ESPN And Univision Say Screw Fair Use: Your 6 Second Vine Videos Of World Cup Goals Must Be Taken Down

from the permission-society dept

Last year, we wrote about the ridiculousness of Prince sending DMCA takedowns over 6 second videos on Vine. Those seemed like a pretty clear fair use case. The very nature of Vine, in that it limits videos to 6 seconds seems tailor made for fair use, even if there is no magical time period that guarantees fair use. Either way, it should be no surprise that when it comes to a major sporting event, the powers that be don’t believe in any fair use at all. Similar to the Olympics, nearly every time we write about the World Cup, it involves an aggressive abuse of claimed intellectual property rights to stifle perfectly legitimate communications and content.

The latest, according to the Wall Street Journal, is that ESPN and Univision are rushing around taking down Vine clips of World Cup goals, even to the point that some major media properties have had their Vine accounts killed for being accused of infringement too often:


Since the start of the tournament Vox Media-owned sports site SB Nation, one of the chief purveyors of quick World Cup content, has had two accounts suspended on Vine, according to its managing editor Brian Floyd.

SB Nation received suspension notices from Twitter, Mr. Floyd said, after a complaint from media-protection company Irdeto, which works on behalf of Univision.

?They don?t seem to mind people Vine-ing funny stuff like fans,? explained Clay Wendler, who quickly crafts Vines for SB Nation. But when it comes to goals ? breathtaking moments of glory seemingly tailor-made for the six-second looping video format ? rights-holders are more stringent, Mr. Wendler said.

Considering that fair use rules are explicitly designed for news reporting, it seems rather clear that these are fair use. It’s unclear from the report if SB Nation has appealed the takedown notices or not, but it’s rather unfortunate that Twitter just killed those accounts without bothering to recognize that they’re clearly being used for fair use reporting on the World Cup.

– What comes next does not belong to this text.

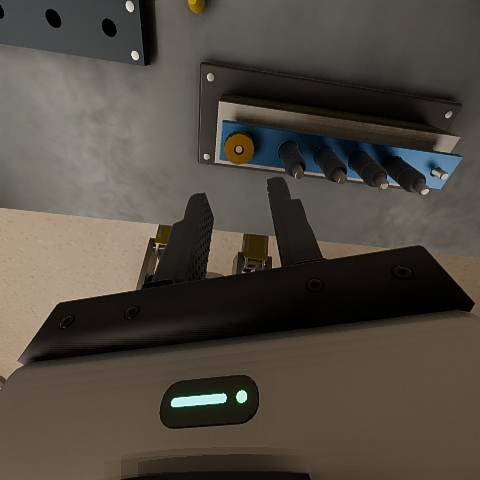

Similarly, the article points to a recent Slate post which for a little while had a video showing all 136 goals scored in the group stage of the World Cup, spliced together in quick clips, but that video has since been removed after ESPN contacted Slate to claim it was infringement. Once again, this seems like a fairly clear cut case of fair use, using news reporting in a transformative manner which isn’t going to impact the market for the original. But, of course, ESPN is owned by Disney, and Disney doesn’t exactly have the best of reputations when it comes to understanding fair use in others (even if it’s been getting better on that front lately).

It’s really too bad that it appears that Slate and Vox/SB Nation appear to have more or less given in to these takedown requests rather than standing up for fair use.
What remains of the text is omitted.